On the same map, the other connection that everyone (including myself until I ran the number) is skeptical of, Atlanta-Florida, has the same issue as Los Angeles-Las Vegas: it connects to a very strong tourism region, and the train station would serve the biggest tourist attractions. (This is also true in the case of Los Angeles, where Anaheim is still supposed to get a station within a short shuttle distance to Disneyland.) So my model thinks it’s only 2.5% ROI, but the strong tourism volume is such that I am confident the model remains correct even with the malus for weak job centralization in both Atlanta and the cities of Florida.
High-Speed Rail and Connecting Transit
Noah makes a broader point portraying intercity and regional public transport in opposition:
Building high-speed rail without having a usable network of local trains instinctively feels like putting the cart before the horse. If I had a choice between being able to train around San Francisco conveniently, or quickly get between SF and San Jose, I’d choose either of those over being able to take a Shinkansen-style train to L.A. or Seattle. The lack of local trains and fast commuter rail simply limits my travel options much more than the lack of high-speed rail. A local train network without HSR is great; HSR lines without local trains seem like something that’s at best slightly better than what we have now.
And yes, I realize that money earmarked for “high-speed rail” sometimes goes to create faster commuter rail, and that’s good. But that doesn’t answer the question of what these maps are for.
Noah is pooh-poohing the connection between intercity and regional transit as “the money sometimes goes to create faster commuter rail,” but he’s underestimating what this means, in two ways.
First, on the Northeast Corridor specifically, any improvement to intercity transit automatically improves commuter rail. The reason is that the most cost-effective speed treatments there are shared. By far the cheapest minutes saved on the corridor come from speeding up the station throats by installing more modern turnouts and removing speed limits that exist due to agency inertia rather than the state of the physical infrastructure. Trains can save two minutes between South Station and Back Bay alone on a high seven to low eight figures budget for rebuilding the interlocking. These improvements speed up commuter rail and intercity rail equally.

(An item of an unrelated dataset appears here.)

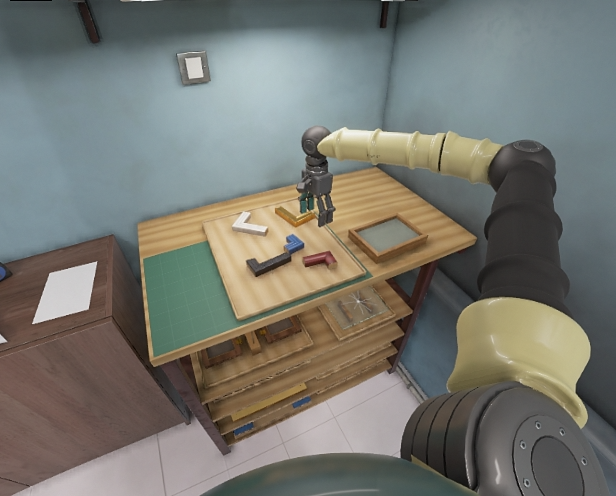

Moreover, in higher speed zones, it’s necessary to invest in organization before concrete and schedule trains with timed overtakes. But this too improves the quality of regional rail. Boston-Providence trains need to be electrified and run faster to get out of intercity trains’ way more easily; even with trains holding twice for an overtake, this speeds up Providence-Boston travel by 15 minutes even while adding station stops. New York-New Haven trains had better run faster on both short- and long-distance connections – and the difference between improving intercity rail this way and in a way that is indifferent to integration with regional rail is the difference between doing it for $15 billion and doing it for $150 billion.
And second, in cities that are not traditional transit cities, high-speed rail is a really good catalyst for expanding a central business district around the station. The best example for this is Lyon. Lyon built a dedicated central business district at Part-Dieu, the Metro, and the LGV Sud-Est simultaneously. This was not sequenced as local transit first, then high-speed rail. Rather, the selection of the site for a high-speed rail station, within the city but just outside its traditional center, was simultaneous with the construction of the new business district and of an urban rail system serving it.
This is particularly useful for cities that, by virtue of size (Dallas) or location (Cleveland) could be high-speed rail hubs but do not have strong city centers. In Cleveland, demand for housing in the city is extremely weak, to the point that houses sell for well below construction costs, and demand for city center office space is likewise weak; but a train that gets to Chicago in 2 hours and to New York in about 3:15 can make the area immediately around the station more desirable. In Dallas this is more complicated because it would be the system’s primary city, but a location with convenient rail access to Houston is likely to become more desirable for office space as well. This is not in competition with local transit – it complements it, by giving existing light rail lines and potential commuter rail lines a meatier city center to connect suburban areas with.
Public Transport and Scale
Noah asks what the proposal maps are for. The answer is, they are proposals for improvement in passenger rail. There is a real issue of scale and details, which is why those maps don’t depict literally every connection. For that, there are smaller-scale maps, in the same way there is the TransitMatters proposal for Regional Rail in the Boston area, or maps I’ve made for timed connections in New England and Upstate New York between intercity and regional trains. At lower-altitude zoom there’s also the issue of local connections to buses.
A roadmap like Google Maps or a national planning map, shown at such zoom that the entirety of a continental superstate like the United States is in the field of view, will only include the highest level of the transportation hierarchy. In the case of roads, that’s the Interstates, and the map may well omit spurs and loops. At lower altitude, more roads are visible, until eventually at city scale all streets are depicted.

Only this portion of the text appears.